In his reply brief, Mr. Powers argues that there is “ample evidence to support this jury’s verdict.” Mr. Powers then cites in his brief only two bases for his contention that he was entitled to recover tort damages. One is the Fitzgibbons testimony; the other is the testimony of James Hall, “an expert in the field of managing investigations.” According to the brief, Mr. Hall “explained in detail how USAA’s investigation had been improper, incomplete, poorly done, and in violation of USAA’s procedures.” A showing that USAA employed sloppy investigating procedures does not tend to show that USAA had no reasonable grounds for disputing coverage or that it knew (or recklessly disregarded) that there was no reasonable basis for disputing coverage. If Mr. Fitzgibbons’ testimony fails to furnish a prima facie tort case, there is no tort case. There is no tort case.

I note that in United Fire Insurance Co. v. McClelland, 105 Nev. 504, 510 n.l, 780 P.2d 193, 196-97 n.1 (1989), this court approved an expert’s opinion that the company was (1) “responsible to the policy holderQ” and (2) knew that it should pay that claim.

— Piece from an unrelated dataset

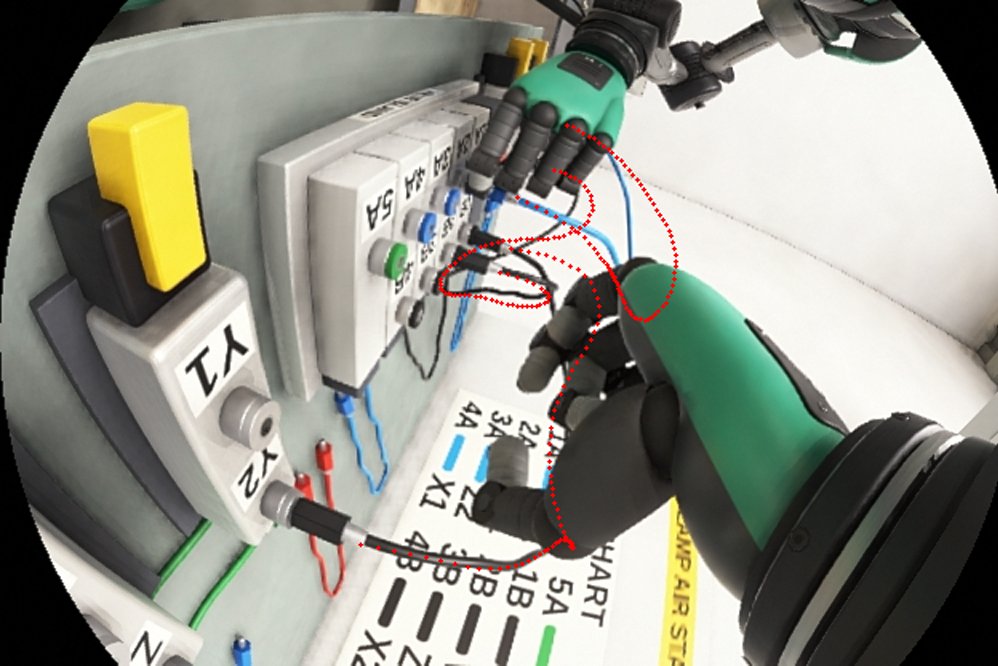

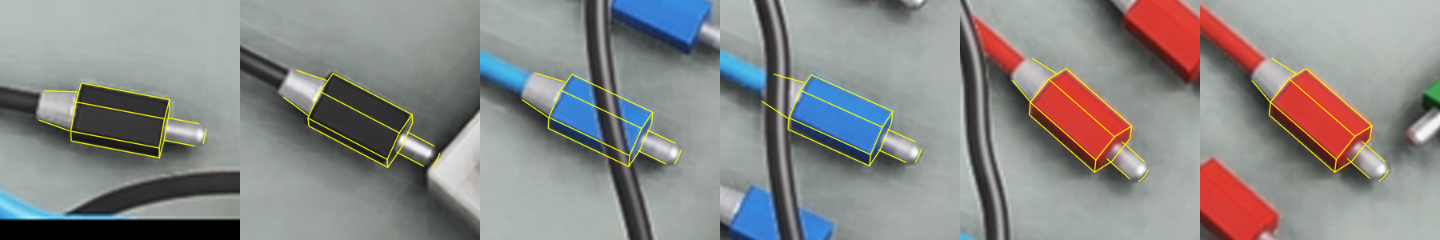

If Mr. Fitzgibbons had testified not only that USAA “should have taken the claim” but also that USAA “knew that it should pay the claim,” but refused, nonetheless to do so, then such testimony would have formed the basis for a prima facie tort liability in this case. He did not so testify.
I would note in passing that in United Fire Insurance the witness testified that the insurance company was “guilty of bad faith, and was liable for punitive damages.” Id. at 510, 780 P.2d at 196-97. This testimony was given on rebuttal to counter previous testimony offered by the insurance company relating to the witness’ previous deposition testimony that he “had not seen any conduct on the part of appellant that warranted punitive damages.” Id. at 510, 780 P.2d at 197. The holding in United Fire Insurance should not be taken as authority for the proposition that Mr. Fitzgibbons would be allowed to testify on direct examination that, in his opinion, USAA was guilty of commission of the bad faith tort and was liable to Mr. Powers for punitive damages.